On infrared and ultraviolet divergences of cosmological perturbations

TL;DR

This paper develops a regularization scheme for cosmological perturbations that addresses infrared and ultraviolet divergences during the transition from a pre-inflationary phase to inflation, with implications for the observed power spectrum.

Contribution

It introduces a mode matching approach for regularizing perturbations across the transition, clarifying the limitations of adiabatic subtraction and its impact on the power spectrum.

Findings

Ultraviolet divergences are only the standard ones, not increased by the transition.

Counter-terms from the de Witt-Schwinger expansion are invalid before horizon exit.

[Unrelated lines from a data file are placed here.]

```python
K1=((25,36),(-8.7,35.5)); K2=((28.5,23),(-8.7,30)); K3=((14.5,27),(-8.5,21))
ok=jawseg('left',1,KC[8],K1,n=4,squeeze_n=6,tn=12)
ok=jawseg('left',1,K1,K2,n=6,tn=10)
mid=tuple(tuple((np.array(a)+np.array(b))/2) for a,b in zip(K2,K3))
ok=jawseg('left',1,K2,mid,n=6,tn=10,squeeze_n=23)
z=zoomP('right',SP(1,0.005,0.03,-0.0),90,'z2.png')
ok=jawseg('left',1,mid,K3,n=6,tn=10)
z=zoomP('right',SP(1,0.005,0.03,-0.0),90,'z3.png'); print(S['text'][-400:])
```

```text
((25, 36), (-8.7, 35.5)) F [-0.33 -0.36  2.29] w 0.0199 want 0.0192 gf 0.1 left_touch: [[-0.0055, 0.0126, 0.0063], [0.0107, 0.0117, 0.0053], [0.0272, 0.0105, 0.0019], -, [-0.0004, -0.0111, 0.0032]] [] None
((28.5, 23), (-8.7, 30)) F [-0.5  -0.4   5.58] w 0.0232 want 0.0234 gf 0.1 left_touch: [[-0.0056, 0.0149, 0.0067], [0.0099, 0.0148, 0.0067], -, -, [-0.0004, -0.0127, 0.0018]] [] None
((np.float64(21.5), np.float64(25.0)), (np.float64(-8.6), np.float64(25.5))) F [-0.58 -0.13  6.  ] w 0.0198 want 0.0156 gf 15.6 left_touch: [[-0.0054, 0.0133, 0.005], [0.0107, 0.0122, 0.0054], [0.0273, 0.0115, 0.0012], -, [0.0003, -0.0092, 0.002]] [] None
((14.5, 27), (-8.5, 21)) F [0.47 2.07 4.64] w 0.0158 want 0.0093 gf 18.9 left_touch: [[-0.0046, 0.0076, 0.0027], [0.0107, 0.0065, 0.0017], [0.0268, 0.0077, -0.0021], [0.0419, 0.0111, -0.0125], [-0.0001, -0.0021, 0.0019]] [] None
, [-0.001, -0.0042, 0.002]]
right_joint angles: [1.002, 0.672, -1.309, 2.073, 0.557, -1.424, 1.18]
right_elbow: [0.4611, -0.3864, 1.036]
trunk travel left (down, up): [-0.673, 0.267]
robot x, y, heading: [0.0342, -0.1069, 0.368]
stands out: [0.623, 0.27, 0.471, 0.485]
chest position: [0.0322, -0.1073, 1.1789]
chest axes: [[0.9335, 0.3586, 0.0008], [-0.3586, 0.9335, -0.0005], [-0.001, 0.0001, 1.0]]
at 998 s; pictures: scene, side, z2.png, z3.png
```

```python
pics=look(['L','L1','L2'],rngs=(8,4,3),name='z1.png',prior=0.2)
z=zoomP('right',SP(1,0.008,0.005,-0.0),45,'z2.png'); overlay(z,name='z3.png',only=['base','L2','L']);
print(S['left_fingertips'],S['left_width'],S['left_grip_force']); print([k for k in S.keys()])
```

Infrared regularization may influence the observed spectrum.

Abstract

We study a consistent infrared and ultraviolet regularization scheme for the cosmological perturbations. The infrared divergences are cured by assuming that the Universe undergoes a transition between a non-singular pre-inflationary, radiation-dominated phase and a slow-roll inflationary evolution. The ultraviolet divergences are eliminated via adiabatic subtraction. A consistent regularization of the field fluctuations through this transition is obtained by performing a mode matching for both the gauge invariant Mukhanov variable and its adiabatic expansion. We show that these quantities do not generate ultraviolet divergences other than the standard ones, when evolving through the matching time. We also show how the de Witt-Schwinger expansion, which can be used to construct the counter-terms regularizing the ultraviolet divergences, ceases to be valid well before horizon exit of the scales of interest. Thus, such counter-terms should not be used beyond the time of the horizon exit so it is unlikely that the observed power spectrum is modified by adiabatic subtraction as claimed in the literature. However, the infrared regularization might have an impact on the observed spectrum, and we briefly discuss this possibility.